Dude, lose the attitude - the full court defense just makes you look guilty. I never said that I was better than anyone here.

Conversely, no one has spoken of "making up policy." That is a horse of your invention, a straw man whose demolition seeks to make you stand tall.
Actually, that was the topic of the post that you replied to. Let me refresh your memory:

Since the employee always has the manual with them when on the job, he/she can just refer to it for the less-common situations rather than give false information from their memory or just an "I don't know". But why don't they do that?
If you were indeed not given one, then that would have been a much better answer than "Because I was too busy to provide proper customer service", which is what your reply amounted to.

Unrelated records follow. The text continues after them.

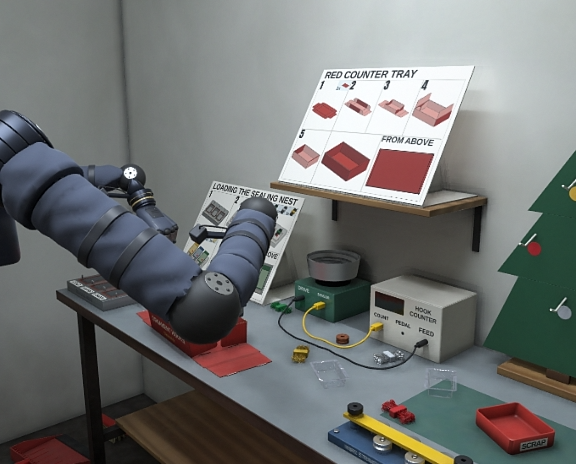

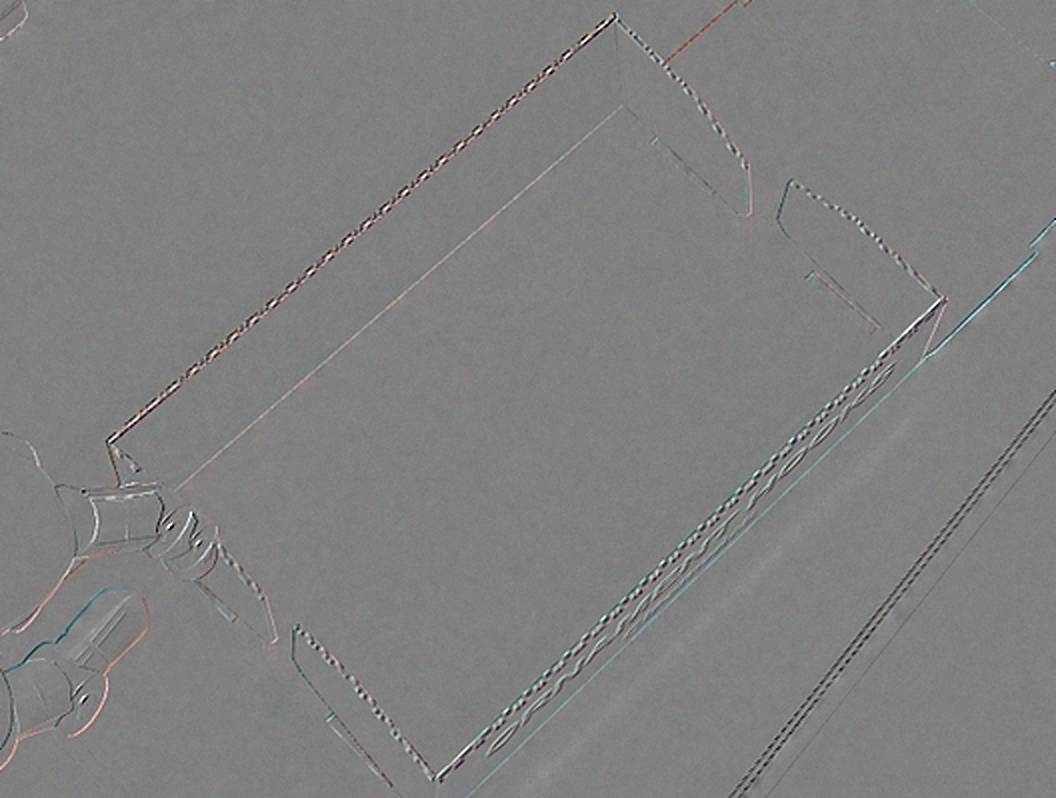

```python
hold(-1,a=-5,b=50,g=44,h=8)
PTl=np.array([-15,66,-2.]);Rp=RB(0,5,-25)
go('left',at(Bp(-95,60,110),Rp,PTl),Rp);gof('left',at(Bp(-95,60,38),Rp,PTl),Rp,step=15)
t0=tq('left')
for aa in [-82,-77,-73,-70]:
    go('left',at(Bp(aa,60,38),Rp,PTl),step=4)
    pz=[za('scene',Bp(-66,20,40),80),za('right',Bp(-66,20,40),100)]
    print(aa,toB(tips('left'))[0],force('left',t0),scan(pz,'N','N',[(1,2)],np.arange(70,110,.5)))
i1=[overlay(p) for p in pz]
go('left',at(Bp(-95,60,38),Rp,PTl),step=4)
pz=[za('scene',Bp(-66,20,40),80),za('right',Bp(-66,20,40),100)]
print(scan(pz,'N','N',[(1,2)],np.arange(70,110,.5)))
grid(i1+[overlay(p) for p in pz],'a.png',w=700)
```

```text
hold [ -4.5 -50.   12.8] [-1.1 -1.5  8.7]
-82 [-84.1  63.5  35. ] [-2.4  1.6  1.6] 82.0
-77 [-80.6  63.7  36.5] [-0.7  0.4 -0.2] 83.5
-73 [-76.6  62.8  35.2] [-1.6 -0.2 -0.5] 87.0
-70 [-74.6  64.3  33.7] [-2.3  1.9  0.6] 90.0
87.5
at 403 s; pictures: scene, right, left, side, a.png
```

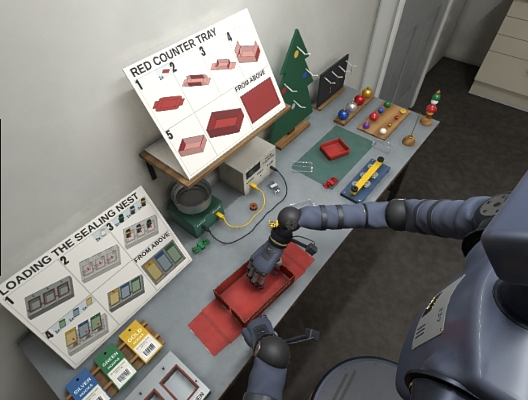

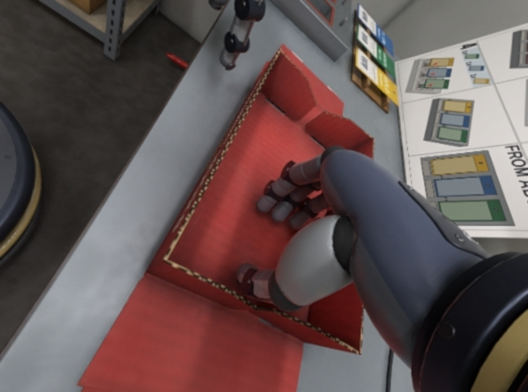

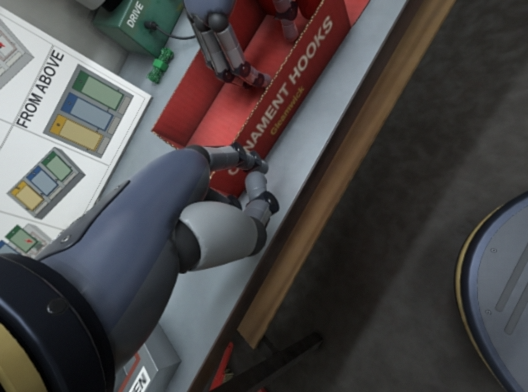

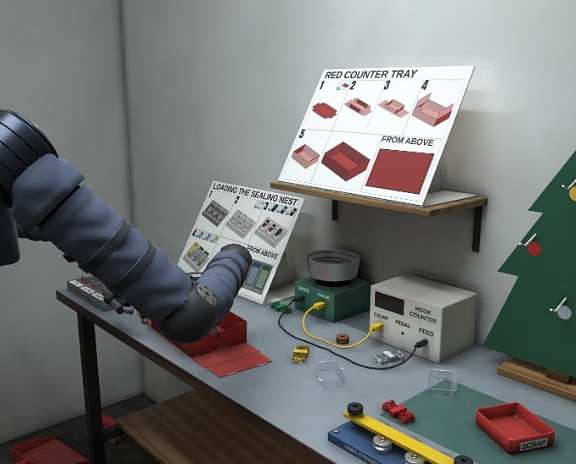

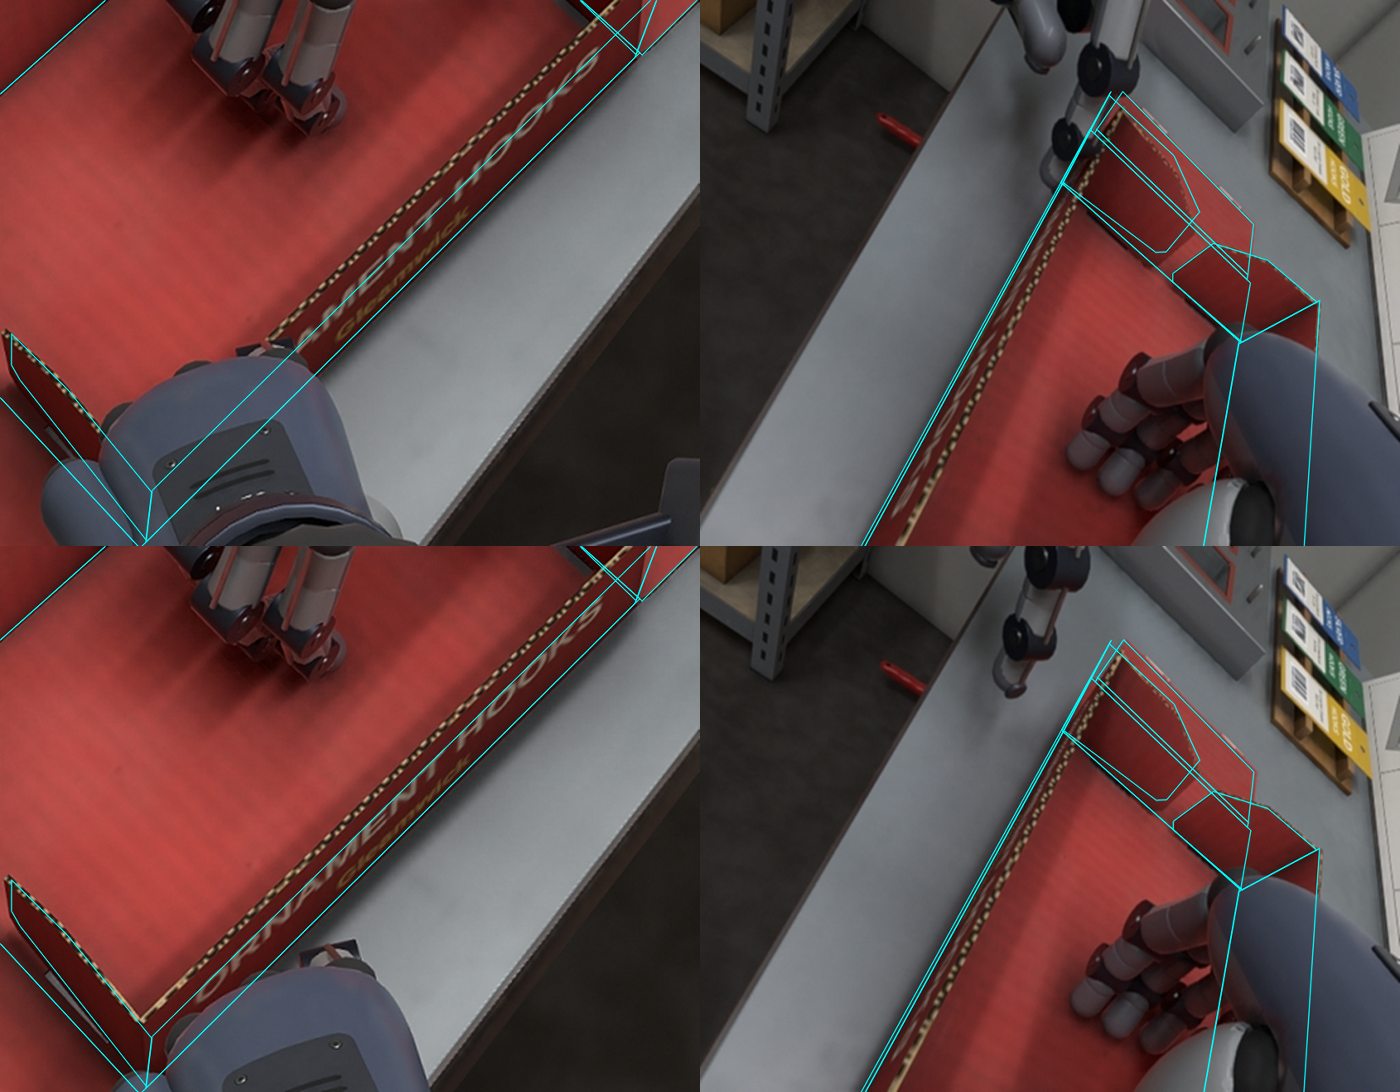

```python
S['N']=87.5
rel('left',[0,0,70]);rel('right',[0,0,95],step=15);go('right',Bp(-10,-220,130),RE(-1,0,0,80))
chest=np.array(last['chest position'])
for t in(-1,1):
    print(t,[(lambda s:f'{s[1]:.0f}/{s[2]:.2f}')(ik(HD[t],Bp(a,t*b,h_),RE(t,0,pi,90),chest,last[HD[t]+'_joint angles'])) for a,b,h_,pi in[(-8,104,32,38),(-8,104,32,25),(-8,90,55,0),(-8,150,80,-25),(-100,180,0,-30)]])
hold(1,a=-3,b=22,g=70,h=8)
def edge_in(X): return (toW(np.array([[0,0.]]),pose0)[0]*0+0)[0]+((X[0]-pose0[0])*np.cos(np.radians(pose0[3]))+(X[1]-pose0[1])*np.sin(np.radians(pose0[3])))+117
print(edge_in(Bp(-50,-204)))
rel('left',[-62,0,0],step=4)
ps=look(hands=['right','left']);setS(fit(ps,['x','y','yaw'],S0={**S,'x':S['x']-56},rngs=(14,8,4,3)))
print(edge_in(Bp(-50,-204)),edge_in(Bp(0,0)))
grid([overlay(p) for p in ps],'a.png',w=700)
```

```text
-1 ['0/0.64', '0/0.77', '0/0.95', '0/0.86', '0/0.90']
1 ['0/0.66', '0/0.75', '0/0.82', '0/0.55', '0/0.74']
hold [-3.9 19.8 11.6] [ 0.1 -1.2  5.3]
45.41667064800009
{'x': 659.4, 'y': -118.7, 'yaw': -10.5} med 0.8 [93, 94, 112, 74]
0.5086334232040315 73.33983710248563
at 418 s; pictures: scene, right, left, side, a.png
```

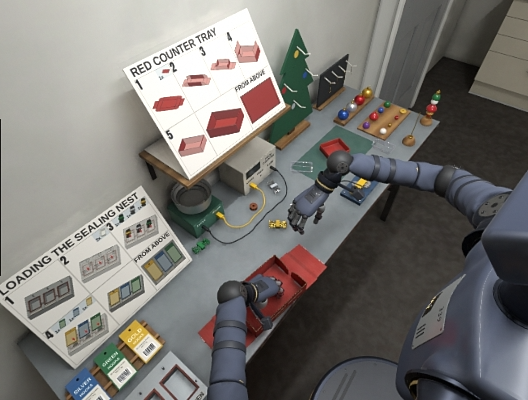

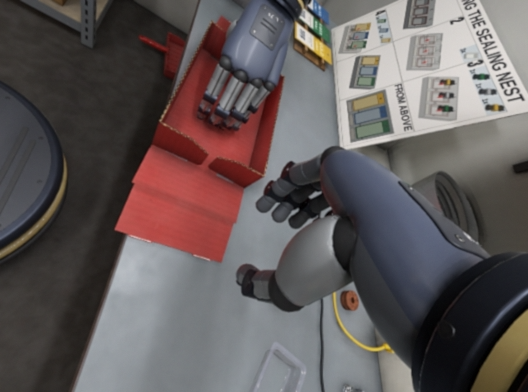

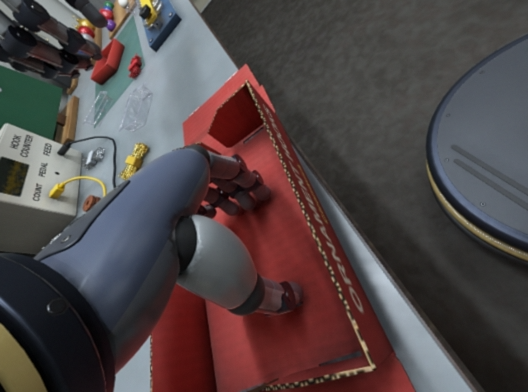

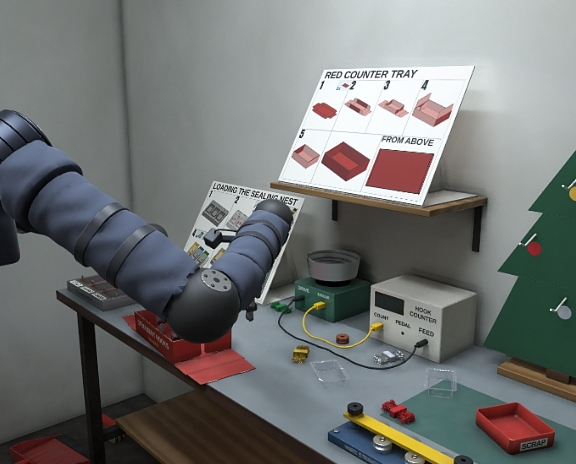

The manual is 150 pages or so long, and it is not exciting reading. Most of it's recommendations fall squarely in the "duh" category. I confess, that makes the few surprising ones easier to remember. But plowing through 150 pages of legaleze to get to them is not easy.
If it were easy, they wouldn't have to pay you. That's why they call it "work".
Yes, I have read the manual, and I was (and still am) "familiar" with it. Though I would venture to say that few of my fellow Attendants (we still called ourselves "porters," in the vernacular) were. But familiarity and memorization are not the same.
That's fine, since nobody is calling for memorizing the entire document.
No one, on this post or in life, condones making up policy. But sometimes you think you know the answer, so you give it. And then, that night, when the last passenger is in bed, and you have a couple of hours before your 4a wake-up to get someone off in Cleveland, instead of lying down, you look up the issue in the manual. And you discover you got it wrong. As Governor Perry would say, "Oops."
Thanks for clearing that up. Perhaps if that had been your initial reply, it could have ended there.